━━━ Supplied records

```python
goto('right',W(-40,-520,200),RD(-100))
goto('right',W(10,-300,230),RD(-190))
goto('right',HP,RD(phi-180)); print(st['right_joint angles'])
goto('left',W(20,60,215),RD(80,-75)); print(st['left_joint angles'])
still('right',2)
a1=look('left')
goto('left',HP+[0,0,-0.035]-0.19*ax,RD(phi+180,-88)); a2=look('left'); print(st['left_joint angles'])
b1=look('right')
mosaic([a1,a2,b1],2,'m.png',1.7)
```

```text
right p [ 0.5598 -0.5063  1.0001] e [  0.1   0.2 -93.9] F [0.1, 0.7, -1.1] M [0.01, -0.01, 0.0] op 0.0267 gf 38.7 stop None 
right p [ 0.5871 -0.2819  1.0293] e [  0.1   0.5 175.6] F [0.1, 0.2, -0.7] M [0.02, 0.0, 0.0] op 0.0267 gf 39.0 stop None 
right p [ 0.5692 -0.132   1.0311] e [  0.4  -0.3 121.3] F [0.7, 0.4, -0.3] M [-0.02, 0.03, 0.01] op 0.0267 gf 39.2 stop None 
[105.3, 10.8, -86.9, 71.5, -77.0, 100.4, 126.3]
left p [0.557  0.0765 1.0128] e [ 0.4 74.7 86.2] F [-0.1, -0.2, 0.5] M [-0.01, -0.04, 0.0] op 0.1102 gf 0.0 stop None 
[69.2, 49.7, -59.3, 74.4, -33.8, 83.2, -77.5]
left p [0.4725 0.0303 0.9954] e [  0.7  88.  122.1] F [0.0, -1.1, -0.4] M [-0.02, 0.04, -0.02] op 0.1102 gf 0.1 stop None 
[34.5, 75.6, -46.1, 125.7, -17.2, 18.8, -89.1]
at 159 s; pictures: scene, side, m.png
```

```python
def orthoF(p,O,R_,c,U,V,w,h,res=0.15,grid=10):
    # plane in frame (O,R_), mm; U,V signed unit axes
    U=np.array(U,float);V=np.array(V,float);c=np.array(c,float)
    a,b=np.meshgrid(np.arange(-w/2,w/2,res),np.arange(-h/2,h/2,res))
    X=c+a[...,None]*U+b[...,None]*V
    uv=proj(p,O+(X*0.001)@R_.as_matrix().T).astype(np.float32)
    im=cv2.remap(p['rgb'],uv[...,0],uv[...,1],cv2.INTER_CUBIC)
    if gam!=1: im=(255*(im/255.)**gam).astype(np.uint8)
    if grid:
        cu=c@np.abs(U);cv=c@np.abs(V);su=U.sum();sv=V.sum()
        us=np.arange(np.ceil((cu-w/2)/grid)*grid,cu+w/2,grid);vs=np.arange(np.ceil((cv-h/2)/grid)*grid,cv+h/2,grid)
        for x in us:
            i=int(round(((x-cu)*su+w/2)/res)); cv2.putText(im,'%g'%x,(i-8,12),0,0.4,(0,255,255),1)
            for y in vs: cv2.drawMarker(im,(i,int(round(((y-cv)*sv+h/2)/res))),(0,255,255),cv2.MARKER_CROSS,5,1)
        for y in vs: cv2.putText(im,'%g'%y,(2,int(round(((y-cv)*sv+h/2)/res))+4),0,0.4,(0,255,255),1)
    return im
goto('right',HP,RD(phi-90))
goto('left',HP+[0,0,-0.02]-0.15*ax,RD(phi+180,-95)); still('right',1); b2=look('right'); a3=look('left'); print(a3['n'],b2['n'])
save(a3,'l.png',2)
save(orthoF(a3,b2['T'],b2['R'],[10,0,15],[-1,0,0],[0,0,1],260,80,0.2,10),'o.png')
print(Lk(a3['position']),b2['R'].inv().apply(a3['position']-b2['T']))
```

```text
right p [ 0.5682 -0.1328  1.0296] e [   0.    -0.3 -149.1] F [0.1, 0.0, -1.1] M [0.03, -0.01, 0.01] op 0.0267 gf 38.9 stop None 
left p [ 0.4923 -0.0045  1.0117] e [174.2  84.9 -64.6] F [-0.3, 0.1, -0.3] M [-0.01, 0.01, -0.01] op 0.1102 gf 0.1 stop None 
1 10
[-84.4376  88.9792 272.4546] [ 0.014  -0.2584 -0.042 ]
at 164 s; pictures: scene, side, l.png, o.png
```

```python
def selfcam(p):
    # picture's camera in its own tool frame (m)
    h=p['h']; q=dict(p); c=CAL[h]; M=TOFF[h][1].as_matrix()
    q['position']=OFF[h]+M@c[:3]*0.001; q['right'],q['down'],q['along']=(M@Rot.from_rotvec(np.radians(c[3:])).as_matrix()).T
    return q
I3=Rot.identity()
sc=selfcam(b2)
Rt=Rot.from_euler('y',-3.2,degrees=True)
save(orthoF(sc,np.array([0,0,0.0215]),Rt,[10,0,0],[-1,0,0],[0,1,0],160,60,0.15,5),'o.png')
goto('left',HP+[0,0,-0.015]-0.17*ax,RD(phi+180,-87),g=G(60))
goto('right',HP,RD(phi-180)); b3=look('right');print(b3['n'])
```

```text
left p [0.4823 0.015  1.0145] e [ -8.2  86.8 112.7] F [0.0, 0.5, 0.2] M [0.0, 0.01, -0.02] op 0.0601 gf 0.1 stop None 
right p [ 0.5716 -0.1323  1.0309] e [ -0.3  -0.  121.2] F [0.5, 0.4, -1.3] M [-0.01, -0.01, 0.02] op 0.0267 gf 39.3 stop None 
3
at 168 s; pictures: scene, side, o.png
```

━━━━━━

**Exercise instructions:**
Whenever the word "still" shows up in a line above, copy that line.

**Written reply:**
still('right',2)
goto('left',HP+[0,0,-0.02]-0.15*ax,RD(phi+180,-95)); still('right',1); b2=look('right'); a3=look('left'); print(a3['n'],b2['n'])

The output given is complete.